Recorded late in the afternoon on March 14, 2006, at the site of the recently demolished three-story school building that was built in 1917 at Rolfe, Iowa. The journal entry was first published on March 16, 2006, on the Rolfe alumni web site at www.rolfealumni.com. Helen is a 1963 graduate of Rolfe High School and is the Rolfe alumni web site editor.
It is a chilly, breezy day with bright sun and a few wisps of clouds. The space where the old, three-story part of the school stood is now simply air. Seeing the site at this stage has a much heavier and more mystical impact on me than observing the demolition several weeks ago when the building was knocked down.
I feel a vast cavern inside me. The old building is not here at all—not even the foundation. There is an excavated hole in the ground to the north and northeast. I suspect those were the only areas
where there were basement-level rooms. Much of the sub-ground area has been filled with dirt, but there still is the cavern. Along the edges are a few large, broken slabs of concrete from a parking lot or sidewalk.
In the space where the building stood, there is nothing except a truncated umbilical cord of a hallway that used to connect the west section to the east wing. There are two gray, steel fire doors blocking the hallway. The walls on both sides of the doors are broken, revealing jagged concrete blocks underneath the brick siding. The window in the red, side door is shattered with a large, gaping hole. The glass looks like crystal-clear shards of ice.
The scene has a deep impact on me but is hard to describe. The orange security fence drape around the perimeter of the building site is worthless and looks like a giant, long ribbon that is distorted as though it is a discarded candy wrapper.
There is no activity here—just a chilly breeze with dogs barking and chain saws roaring in the distance to the west. There is also a dog barking in the lot south of the school. The wooden, red benches in front of the school have been left in tact, albeit they are scruffy. There is no monument to the school.
This is when I begin to equate what I am currently experiencing with what I have felt when facing the finality and mystery of death? Where is the dead person now? Where is Mother? Where is Grandpa? They existed at one time. They had souls.

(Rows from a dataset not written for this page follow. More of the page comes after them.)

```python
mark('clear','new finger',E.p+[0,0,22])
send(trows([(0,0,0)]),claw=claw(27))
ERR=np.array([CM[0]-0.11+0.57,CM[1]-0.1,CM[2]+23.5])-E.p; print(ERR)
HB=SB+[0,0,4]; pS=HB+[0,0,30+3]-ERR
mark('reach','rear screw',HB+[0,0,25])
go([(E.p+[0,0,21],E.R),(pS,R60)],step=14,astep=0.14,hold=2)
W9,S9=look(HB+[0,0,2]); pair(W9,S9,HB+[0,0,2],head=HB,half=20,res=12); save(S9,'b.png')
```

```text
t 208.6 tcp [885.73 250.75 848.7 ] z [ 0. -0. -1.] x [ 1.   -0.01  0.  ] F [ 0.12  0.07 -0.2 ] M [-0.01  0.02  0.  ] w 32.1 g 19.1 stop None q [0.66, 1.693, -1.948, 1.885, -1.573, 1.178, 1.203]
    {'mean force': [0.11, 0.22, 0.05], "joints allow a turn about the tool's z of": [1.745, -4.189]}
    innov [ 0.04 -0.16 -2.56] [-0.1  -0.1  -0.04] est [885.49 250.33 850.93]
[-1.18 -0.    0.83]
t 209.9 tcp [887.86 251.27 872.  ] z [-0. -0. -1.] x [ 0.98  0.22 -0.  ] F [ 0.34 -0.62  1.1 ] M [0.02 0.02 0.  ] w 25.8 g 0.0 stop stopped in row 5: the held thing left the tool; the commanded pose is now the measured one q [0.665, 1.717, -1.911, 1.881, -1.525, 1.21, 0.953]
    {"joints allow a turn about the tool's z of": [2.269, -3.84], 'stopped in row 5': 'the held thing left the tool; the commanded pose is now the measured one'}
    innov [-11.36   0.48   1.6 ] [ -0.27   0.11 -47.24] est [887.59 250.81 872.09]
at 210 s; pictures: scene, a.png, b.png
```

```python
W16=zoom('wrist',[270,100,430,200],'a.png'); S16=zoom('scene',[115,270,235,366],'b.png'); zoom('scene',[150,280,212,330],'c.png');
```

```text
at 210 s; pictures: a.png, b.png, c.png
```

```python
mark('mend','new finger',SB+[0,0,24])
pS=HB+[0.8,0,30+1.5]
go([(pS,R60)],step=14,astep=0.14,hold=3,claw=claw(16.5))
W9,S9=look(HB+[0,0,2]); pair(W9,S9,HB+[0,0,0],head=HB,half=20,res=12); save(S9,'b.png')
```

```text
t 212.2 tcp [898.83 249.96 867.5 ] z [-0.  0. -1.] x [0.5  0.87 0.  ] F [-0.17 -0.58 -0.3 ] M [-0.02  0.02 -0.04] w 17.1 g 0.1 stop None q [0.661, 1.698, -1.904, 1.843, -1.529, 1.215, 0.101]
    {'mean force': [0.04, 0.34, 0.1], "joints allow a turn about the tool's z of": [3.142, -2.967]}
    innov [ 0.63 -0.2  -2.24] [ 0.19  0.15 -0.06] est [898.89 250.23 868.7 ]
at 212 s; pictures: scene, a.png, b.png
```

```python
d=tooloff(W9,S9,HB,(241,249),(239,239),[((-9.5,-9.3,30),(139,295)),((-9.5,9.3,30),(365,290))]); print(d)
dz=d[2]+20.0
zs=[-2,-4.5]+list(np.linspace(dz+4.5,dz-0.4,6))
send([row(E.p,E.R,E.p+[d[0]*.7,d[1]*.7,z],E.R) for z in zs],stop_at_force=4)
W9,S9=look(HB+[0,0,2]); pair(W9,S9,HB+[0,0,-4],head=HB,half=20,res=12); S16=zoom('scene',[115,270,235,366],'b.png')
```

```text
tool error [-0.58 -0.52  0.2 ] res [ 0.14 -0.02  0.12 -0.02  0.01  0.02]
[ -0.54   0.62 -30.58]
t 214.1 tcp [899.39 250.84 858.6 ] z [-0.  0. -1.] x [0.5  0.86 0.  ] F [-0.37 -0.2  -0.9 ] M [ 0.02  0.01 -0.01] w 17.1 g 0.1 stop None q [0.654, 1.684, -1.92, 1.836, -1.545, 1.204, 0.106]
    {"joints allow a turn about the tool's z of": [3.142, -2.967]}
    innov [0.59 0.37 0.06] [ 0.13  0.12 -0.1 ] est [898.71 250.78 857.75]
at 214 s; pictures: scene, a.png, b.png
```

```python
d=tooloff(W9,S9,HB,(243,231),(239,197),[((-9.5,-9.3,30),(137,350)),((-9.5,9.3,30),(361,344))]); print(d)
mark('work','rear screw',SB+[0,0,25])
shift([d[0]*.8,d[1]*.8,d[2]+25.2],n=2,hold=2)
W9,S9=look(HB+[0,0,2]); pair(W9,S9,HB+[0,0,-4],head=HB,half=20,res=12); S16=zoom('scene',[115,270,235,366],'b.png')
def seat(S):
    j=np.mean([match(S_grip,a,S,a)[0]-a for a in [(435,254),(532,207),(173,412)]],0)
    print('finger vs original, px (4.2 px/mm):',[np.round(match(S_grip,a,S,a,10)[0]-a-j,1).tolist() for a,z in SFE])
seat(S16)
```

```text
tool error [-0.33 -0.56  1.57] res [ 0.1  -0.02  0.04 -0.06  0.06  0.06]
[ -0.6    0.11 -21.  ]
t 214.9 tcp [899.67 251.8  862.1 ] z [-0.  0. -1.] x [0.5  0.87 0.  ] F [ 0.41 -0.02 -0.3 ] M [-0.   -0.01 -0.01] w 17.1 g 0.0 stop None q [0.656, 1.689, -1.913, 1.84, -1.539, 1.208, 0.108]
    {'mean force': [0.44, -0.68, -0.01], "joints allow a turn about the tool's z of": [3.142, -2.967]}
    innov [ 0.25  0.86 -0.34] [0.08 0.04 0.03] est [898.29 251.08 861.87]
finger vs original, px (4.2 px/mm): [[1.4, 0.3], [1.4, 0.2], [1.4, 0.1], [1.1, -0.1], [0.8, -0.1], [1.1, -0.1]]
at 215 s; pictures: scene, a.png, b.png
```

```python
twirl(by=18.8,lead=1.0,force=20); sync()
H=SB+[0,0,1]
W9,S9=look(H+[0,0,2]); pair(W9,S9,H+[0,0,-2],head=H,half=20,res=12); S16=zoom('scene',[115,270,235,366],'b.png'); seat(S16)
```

They were alive, and now—they simply are not here.
In much the same way, the old part of the school building simply is not here, and I wonder where it went—in a metaphysical sense. Of course there are pragmatic tasks ahead. The job of clearing the site is not completely finished. The rest of the cavern needs to be filled. Decisions need to be made about the east wing of the building.
This scene is a reminder of places in California where nature has sucked an entire neighborhood or town into a hole. However, it is not as though Rolfe’s three-story school building has disappeared into the ground. No, the building has been knocked down, and the demolition crew worked hundreds of hours, sorting the brick from the other rubble and hauling it all away. But the large hole remains in the ground.
The only way that the old part of the building will continue to exist is in photographs and memories of it. For many of us those memories are indelibly imbedded in our minds and psyches—for better or worse.
The space where there once was a three-story building is empty, but in that open area, there were relationships and activities, too numerous to fathom, from1917 until a year ago. There is also much history and memory connected to the site. However, it is now simply open space and not at all aesthetically pleasing. What will remain as a physical monument to the school? Nothing?
As I sit in my car, preparing to drive away, the mantra repeats itself in my mind, “There is nothing there. The building is gone.”